OSA Newsline -- February 10, 2020

Three items this week.

First, the City has confirmed that our negotiating session for next Friday the 14th is going forward. Since that is Valentine's Day, we are considering bringing candy or flowers in order to speed up the process.

Next, our office will be closed on February 12th, Lincoln's birthday. The unions traded that holiday for a floating holiday, much to our dismay, many years ago. We had to accept the pattern at the time, but for our office staff we continue to honor Lincoln's memory and we close the office on that day.
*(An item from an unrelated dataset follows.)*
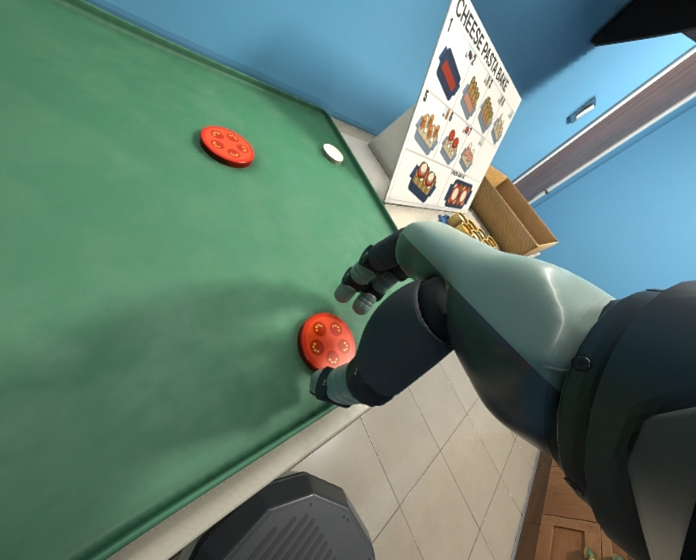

Finally, our union has just won a major victory.

As members are aware, five years ago OSA was asked to help five hundred Administrative Nurses gain union status and protections. We were reluctant, but when other unions passed up the chore we felt obligated.
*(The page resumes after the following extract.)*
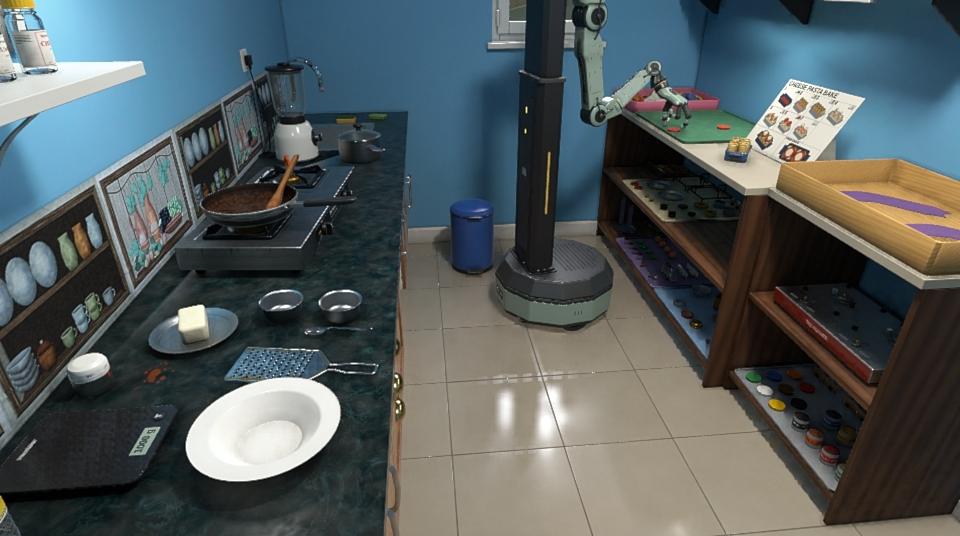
Eventually we sent out our organizers and obtained signed cards from a third of the group and were able to petition on their behalf before the Office of Collective Bargaining.
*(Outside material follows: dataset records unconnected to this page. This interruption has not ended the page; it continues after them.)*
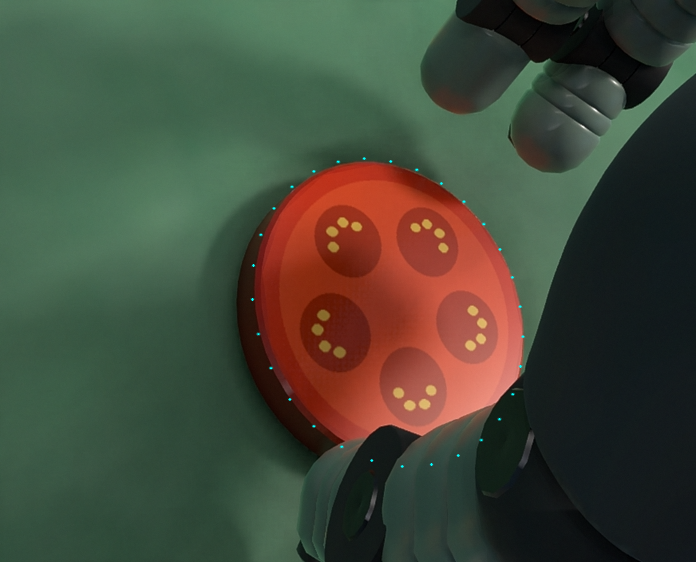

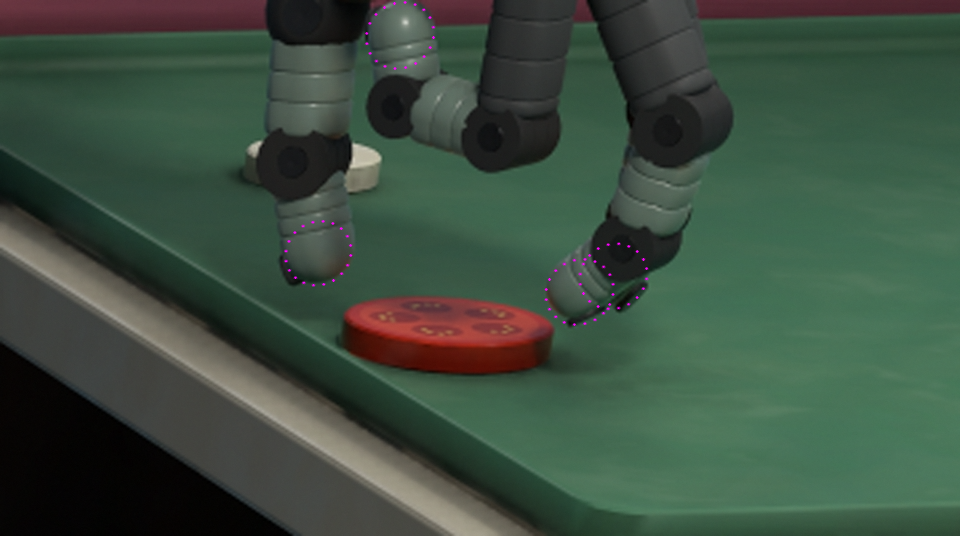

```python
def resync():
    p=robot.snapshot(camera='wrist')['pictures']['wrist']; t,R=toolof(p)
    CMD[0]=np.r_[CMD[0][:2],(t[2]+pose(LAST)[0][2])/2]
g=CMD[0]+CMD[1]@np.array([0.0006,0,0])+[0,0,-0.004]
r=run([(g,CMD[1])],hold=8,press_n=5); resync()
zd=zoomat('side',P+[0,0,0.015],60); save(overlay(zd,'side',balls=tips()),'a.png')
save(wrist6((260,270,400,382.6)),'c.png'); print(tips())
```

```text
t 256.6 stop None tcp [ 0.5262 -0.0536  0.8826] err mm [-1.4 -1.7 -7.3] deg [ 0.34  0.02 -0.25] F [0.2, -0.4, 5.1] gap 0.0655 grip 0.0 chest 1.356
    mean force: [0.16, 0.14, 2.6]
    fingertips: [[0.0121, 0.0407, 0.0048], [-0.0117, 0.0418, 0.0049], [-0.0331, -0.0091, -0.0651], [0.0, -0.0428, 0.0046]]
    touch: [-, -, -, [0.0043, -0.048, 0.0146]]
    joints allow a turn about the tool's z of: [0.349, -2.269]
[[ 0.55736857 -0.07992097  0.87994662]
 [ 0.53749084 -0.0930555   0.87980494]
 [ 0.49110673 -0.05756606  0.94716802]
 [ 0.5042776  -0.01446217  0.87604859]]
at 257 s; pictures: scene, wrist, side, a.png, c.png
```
Since then, we have won the MetroPlus nurses and are well on our way to helping all those still waiting.

Unfortunately, along the way, the Hospitals Corporation chose to fire one of our union activists. We were outraged at the HHC tactic and countered by bringing a case on her behalf before the Office of Collective Bargaining.

It was not expected that we would win.

Gabrielle Martinez and Len Shrier, two of our labor lawyers, took on the case. Now, more than two years later, our union has scored a precedent-setting ruling in our favor.

Our activist is due back salary, full reinstatement to the job, pension credit and annual and sick days for the entire period since she was fired.

Major thanks are due to our legal team -- and we are most pleased that we were able to correct an injustice.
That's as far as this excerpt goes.